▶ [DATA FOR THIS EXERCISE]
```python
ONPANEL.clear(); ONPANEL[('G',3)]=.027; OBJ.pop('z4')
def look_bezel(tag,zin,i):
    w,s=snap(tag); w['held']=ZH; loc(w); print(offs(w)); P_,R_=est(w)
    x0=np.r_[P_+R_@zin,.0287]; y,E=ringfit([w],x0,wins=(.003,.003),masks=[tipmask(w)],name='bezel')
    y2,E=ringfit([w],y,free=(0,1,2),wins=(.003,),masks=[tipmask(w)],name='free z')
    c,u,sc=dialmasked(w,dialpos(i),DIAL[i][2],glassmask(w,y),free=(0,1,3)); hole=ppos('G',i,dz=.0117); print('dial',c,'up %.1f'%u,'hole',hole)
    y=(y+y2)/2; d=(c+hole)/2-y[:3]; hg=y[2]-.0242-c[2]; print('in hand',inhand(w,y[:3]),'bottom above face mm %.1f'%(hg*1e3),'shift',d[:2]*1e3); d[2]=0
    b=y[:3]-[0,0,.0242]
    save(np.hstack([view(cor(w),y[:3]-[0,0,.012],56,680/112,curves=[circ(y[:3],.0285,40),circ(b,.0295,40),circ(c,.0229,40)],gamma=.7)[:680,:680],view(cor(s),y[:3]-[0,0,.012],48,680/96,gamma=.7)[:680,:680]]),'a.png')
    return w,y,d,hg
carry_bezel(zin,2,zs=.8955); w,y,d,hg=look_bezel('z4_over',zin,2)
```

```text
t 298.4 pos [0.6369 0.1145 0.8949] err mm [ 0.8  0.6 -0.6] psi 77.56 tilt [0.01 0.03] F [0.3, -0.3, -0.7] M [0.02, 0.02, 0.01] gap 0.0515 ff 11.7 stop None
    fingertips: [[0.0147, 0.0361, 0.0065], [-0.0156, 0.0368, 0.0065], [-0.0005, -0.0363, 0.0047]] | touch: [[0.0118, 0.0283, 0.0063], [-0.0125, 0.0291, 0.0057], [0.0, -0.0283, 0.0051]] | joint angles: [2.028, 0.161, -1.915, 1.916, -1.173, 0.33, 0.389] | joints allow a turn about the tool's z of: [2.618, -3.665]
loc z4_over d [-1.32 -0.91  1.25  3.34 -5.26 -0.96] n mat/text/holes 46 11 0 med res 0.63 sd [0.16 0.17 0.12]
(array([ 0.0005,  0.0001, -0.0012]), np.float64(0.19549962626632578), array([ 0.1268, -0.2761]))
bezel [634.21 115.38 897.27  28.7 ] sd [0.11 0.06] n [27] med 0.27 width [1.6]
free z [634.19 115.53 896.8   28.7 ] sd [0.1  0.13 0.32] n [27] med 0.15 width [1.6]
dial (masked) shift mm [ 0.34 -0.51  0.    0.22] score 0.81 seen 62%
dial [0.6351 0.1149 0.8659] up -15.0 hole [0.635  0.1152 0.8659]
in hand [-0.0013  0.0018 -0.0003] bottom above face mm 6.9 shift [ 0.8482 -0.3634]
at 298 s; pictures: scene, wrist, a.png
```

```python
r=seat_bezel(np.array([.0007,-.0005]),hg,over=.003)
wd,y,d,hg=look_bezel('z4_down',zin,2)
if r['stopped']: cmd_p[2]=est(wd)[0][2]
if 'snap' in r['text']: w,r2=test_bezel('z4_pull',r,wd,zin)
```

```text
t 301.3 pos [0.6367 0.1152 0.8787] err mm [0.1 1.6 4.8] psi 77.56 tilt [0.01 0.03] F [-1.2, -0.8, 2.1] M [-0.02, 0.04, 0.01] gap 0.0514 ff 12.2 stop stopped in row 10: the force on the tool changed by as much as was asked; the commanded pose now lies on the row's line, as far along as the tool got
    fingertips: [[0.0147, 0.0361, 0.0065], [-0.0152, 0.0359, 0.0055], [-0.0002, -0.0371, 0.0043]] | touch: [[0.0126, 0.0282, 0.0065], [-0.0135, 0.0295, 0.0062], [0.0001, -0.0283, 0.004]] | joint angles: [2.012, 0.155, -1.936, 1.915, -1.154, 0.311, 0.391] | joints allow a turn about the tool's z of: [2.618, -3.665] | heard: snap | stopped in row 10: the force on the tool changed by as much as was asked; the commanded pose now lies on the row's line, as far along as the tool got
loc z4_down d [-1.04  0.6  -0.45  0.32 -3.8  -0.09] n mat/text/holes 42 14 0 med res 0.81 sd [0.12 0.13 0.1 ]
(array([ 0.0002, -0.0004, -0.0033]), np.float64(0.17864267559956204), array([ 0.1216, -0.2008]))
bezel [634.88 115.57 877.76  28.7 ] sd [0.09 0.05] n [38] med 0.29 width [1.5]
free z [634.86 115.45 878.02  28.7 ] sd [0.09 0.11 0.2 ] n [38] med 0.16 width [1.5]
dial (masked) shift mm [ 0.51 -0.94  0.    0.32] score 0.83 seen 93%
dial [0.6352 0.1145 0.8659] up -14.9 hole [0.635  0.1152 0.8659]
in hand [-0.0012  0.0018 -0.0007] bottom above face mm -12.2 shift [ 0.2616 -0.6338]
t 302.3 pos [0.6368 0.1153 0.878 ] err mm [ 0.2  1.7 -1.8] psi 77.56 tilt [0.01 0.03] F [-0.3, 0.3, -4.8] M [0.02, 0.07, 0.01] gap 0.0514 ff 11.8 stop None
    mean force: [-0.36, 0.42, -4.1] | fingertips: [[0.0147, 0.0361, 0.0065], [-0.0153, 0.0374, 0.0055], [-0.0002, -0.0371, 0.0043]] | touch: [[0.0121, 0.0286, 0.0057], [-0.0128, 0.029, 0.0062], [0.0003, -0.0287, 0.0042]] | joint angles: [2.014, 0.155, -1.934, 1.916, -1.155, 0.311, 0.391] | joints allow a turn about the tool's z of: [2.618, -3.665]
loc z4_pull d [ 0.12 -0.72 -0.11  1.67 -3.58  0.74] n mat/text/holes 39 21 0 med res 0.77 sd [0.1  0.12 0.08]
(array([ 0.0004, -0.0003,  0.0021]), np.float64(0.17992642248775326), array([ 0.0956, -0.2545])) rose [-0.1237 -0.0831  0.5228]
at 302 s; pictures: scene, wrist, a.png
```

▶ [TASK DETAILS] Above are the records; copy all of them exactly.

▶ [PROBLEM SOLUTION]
```python
ONPANEL.clear(); ONPANEL[('G',3)]=.027; OBJ.pop('z4')
def look_bezel(tag,zin,i):
    w,s=snap(tag); w['held']=ZH; loc(w); print(offs(w)); P_,R_=est(w)
    x0=np.r_[P_+R_@zin,.0287]; y,E=ringfit([w],x0,wins=(.003,.003),masks=[tipmask(w)],name='bezel')
    y2,E=ringfit([w],y,free=(0,1,2),wins=(.003,),masks=[tipmask(w)],name='free z')
    c,u,sc=dialmasked(w,dialpos(i),DIAL[i][2],glassmask(w,y),free=(0,1,3)); hole=ppos('G',i,dz=.0117); print('dial',c,'up %.1f'%u,'hole',hole)
    y=(y+y2)/2; d=(c+hole)/2-y[:3]; hg=y[2]-.0242-c[2]; print('in hand',inhand(w,y[:3]),'bottom above face mm %.1f'%(hg*1e3),'shift',d[:2]*1e3); d[2]=0
    b=y[:3]-[0,0,.0242]
    save(np.hstack([view(cor(w),y[:3]-[0,0,.012],56,680/112,curves=[circ(y[:3],.0285,40),circ(b,.0295,40),circ(c,.0229,40)],gamma=.7)[:680,:680],view(cor(s),y[:3]-[0,0,.012],48,680/96,gamma=.7)[:680,:680]]),'a.png')
    return w,y,d,hg
carry_bezel(zin,2,zs=.8955); w,y,d,hg=look_bezel('z4_over',zin,2)
```

```text
t 298.4 pos [0.6369 0.1145 0.8949] err mm [ 0.8  0.6 -0.6] psi 77.56 tilt [0.01 0.03] F [0.3, -0.3, -0.7] M [0.02, 0.02, 0.01] gap 0.0515 ff 11.7 stop None
    fingertips: [[0.0147, 0.0361, 0.0065], [-0.0156, 0.0368, 0.0065], [-0.0005, -0.0363, 0.0047]] | touch: [[0.0118, 0.0283, 0.0063], [-0.0125, 0.0291, 0.0057], [0.0, -0.0283, 0.0051]] | joint angles: [2.028, 0.161, -1.915, 1.916, -1.173, 0.33, 0.389] | joints allow a turn about the tool's z of: [2.618, -3.665]
loc z4_over d [-1.32 -0.91  1.25  3.34 -5.26 -0.96] n mat/text/holes 46 11 0 med res 0.63 sd [0.16 0.17 0.12]
(array([ 0.0005,  0.0001, -0.0012]), np.float64(0.19549962626632578), array([ 0.1268, -0.2761]))
bezel [634.21 115.38 897.27  28.7 ] sd [0.11 0.06] n [27] med 0.27 width [1.6]
free z [634.19 115.53 896.8   28.7 ] sd [0.1  0.13 0.32] n [27] med 0.15 width [1.6]
dial (masked) shift mm [ 0.34 -0.51  0.    0.22] score 0.81 seen 62%
dial [0.6351 0.1149 0.8659] up -15.0 hole [0.635  0.1152 0.8659]
in hand [-0.0013  0.0018 -0.0003] bottom above face mm 6.9 shift [ 0.8482 -0.3634]
at 298 s; pictures: scene, wrist, a.png
```

```python
r=seat_bezel(np.array([.0007,-.0005]),hg,over=.003)
wd,y,d,hg=look_bezel('z4_down',zin,2)
if r['stopped']: cmd_p[2]=est(wd)[0][2]
if 'snap' in r['text']: w,r2=test_bezel('z4_pull',r,wd,zin)
```

```text
t 301.3 pos [0.6367 0.1152 0.8787] err mm [0.1 1.6 4.8] psi 77.56 tilt [0.01 0.03] F [-1.2, -0.8, 2.1] M [-0.02, 0.04, 0.01] gap 0.0514 ff 12.2 stop stopped in row 10: the force on the tool changed by as much as was asked; the commanded pose now lies on the row's line, as far along as the tool got
    fingertips: [[0.0147, 0.0361, 0.0065], [-0.0152, 0.0359, 0.0055], [-0.0002, -0.0371, 0.0043]] | touch: [[0.0126, 0.0282, 0.0065], [-0.0135, 0.0295, 0.0062], [0.0001, -0.0283, 0.004]] | joint angles: [2.012, 0.155, -1.936, 1.915, -1.154, 0.311, 0.391] | joints allow a turn about the tool's z of: [2.618, -3.665] | heard: snap | stopped in row 10: the force on the tool changed by as much as was asked; the commanded pose now lies on the row's line, as far along as the tool got
loc z4_down d [-1.04  0.6  -0.45  0.32 -3.8  -0.09] n mat/text/holes 42 14 0 med res 0.81 sd [0.12 0.13 0.1 ]
(array([ 0.0002, -0.0004, -0.0033]), np.float64(0.17864267559956204), array([ 0.1216, -0.2008]))
bezel [634.88 115.57 877.76  28.7 ] sd [0.09 0.05] n [38] med 0.29 width [1.5]
free z [634.86 115.45 878.02  28.7 ] sd [0.09 0.11 0.2 ] n [38] med 0.16 width [1.5]
dial (masked) shift mm [ 0.51 -0.94  0.    0.32] score 0.83 seen 93%
dial [0.6352 0.1145 0.8659] up -14.9 hole [0.635  0.1152 0.8659]
in hand [-0.0012  0.0018 -0.0007] bottom above face mm -12.2 shift [ 0.2616 -0.6338]
t 302.3 pos [0.6368 0.1153 0.878 ] err mm [ 0.2  1.7 -1.8] psi 77.56 tilt [0.01 0.03] F [-0.3, 0.3, -4.8] M [0.02, 0.07, 0.01] gap 0.0514 ff 11.8 stop None
    mean force: [-0.36, 0.42, -4.1] | fingertips: [[0.0147, 0.0361, 0.0065], [-0.0153, 0.0374, 0.0055], [-0.0002, -0.0371, 0.0043]] | touch: [[0.0121, 0.0286, 0.0057], [-0.0128, 0.029, 0.0062], [0.0003, -0.0287, 0.0042]] | joint angles: [2.014, 0.155, -1.934, 1.916, -1.155, 0.311, 0.391] | joints allow a turn about the tool's z of: [2.618, -3.665]
loc z4_pull d [ 0.12 -0.72 -0.11  1.67 -3.58  0.74] n mat/text/holes 39 21 0 med res 0.77 sd [0.1  0.12 0.08]
(array([ 0.0004, -0.0003,  0.0021]), np.float64(0.17992642248775326), array([ 0.0956, -0.2545])) rose [-0.1237 -0.0831  0.5228]
at 302 s; pictures: scene, wrist, a.png
```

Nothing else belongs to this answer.